Health authorities hunting the source of a nationwide E. coli outbreak are focusing on nine California farms after discovering what could be a crucial clue: an opened bag of spinach left in the refrigerator of someone sickened by the bacteria.
The bag of tainted Dole baby spinach is the "smoking gun" that has allowed investigators to zero in on three counties in California’s greater Salinas Valley, said Dr. Mark Horton, the state public health officer. Authorities also were checking processing plants, Horton said.
Officials said consumers still shouldn’t eat bagged spinach, even as they closed in on the source of the bacteria as likely somewhere in Monterey, San Benito or Santa Clara counties.
The bag of fresh spinach that tested positive for E. coli was found in New Mexico, and other bags recovered elsewhere in the country also were being tested.
"It’s certainly premature to say only this bag is going to test positive," said Dr. David Acheson of the Food and Drug Administration’s Center for Food Safety and Applied Nutrition. "There are others in the works."
Observers said there are concerns the health scare may eat away consumer’s confidence in a $2.8 billion-a-year industry built on convenience and good health.
Marcia Mogelonsky, a Mintel International research analyst, said: "I’m afraid with this new food fear, people are going to stop eating salad because even if it’s in a bag they are going to have to wash it and it becomes inconvenient again.”
According to Mogelonsky, nationwide sales of prewashed salads grew from $1.7 billion in 2001 to $2.6 billion last year. Bagged spinach, a separate category, grew from $111 million in 1999 to $286 million in 2004.
"It was projected to keep growing, and now it’s not going to," she said.
New Mexico Department of Health officials confirmed the tainted bag of spinach was found after a person who ate some of the leafy greens became one of 146 people in 23 states sickened by the outbreak. One person has died.
The spinach tested positive for the same strain of E. coli linked to the outbreak, Acheson said. Dole is one of the brands of spinach recalled Friday by Natural Selection Foods LLC of San Juan Bautista, California.
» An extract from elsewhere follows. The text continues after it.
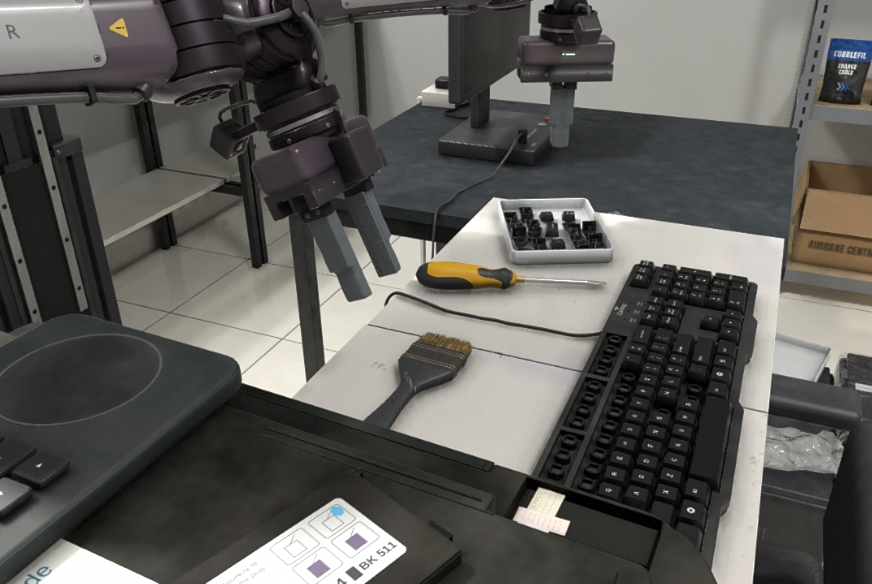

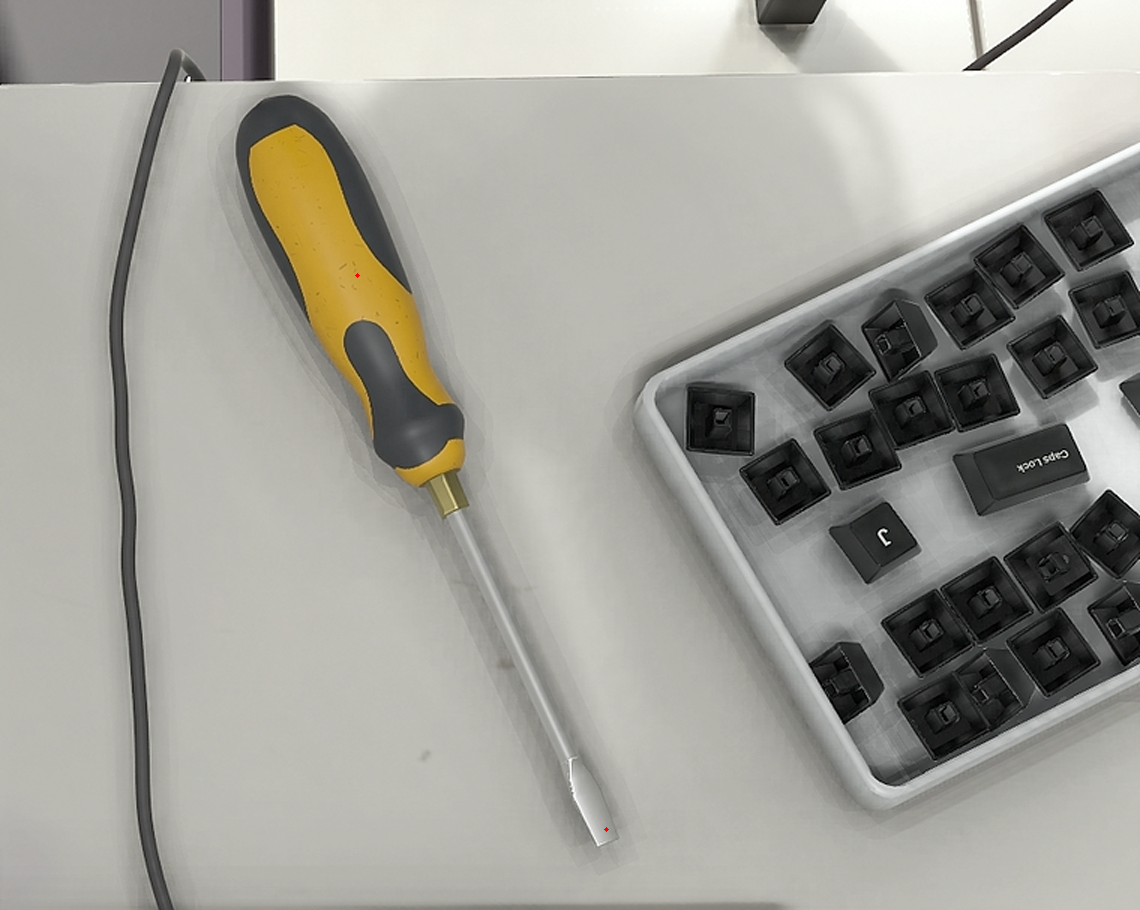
The tainted greens — conventionally grown spinach and not organic — came from one of the farms that supplies spinach to Natural Selection, said Samantha Cabaluna, spokeswoman for Natural Selection.
Government and industry officials were working on how to allow spinach grown elsewhere back on the market, Acheson said.
New Jersey Democratic Sens. Robert Menendez and Frank R. Lautenberg urged the FDA to assure the public spinach grown in their state was safe.
"As the nation’s fourth-largest spinach producer, spinach farming is a multimillion-dollar industry for the Garden State," Menendez said. "That is why we are imploring the FDA to move quickly in identifying the source of the infected spinach."
Investigators began visiting farms in the Salinas Valley on Tuesday, seeking signs of past flooding or cases in which contaminated surface areas had come into contact with crops. They also were looking for potential sources of bacteria inside packing plants.
California produces 74 percent of the nation’s fresh spinach crop. The Salinas Valley accounts for roughly three-quarters of the state’s share, and it has been the focus of the investigation. The area has links to both Natural Selection Foods and a second company that also recalled fresh spinach products, River Ranch Fresh Foods of Salinas.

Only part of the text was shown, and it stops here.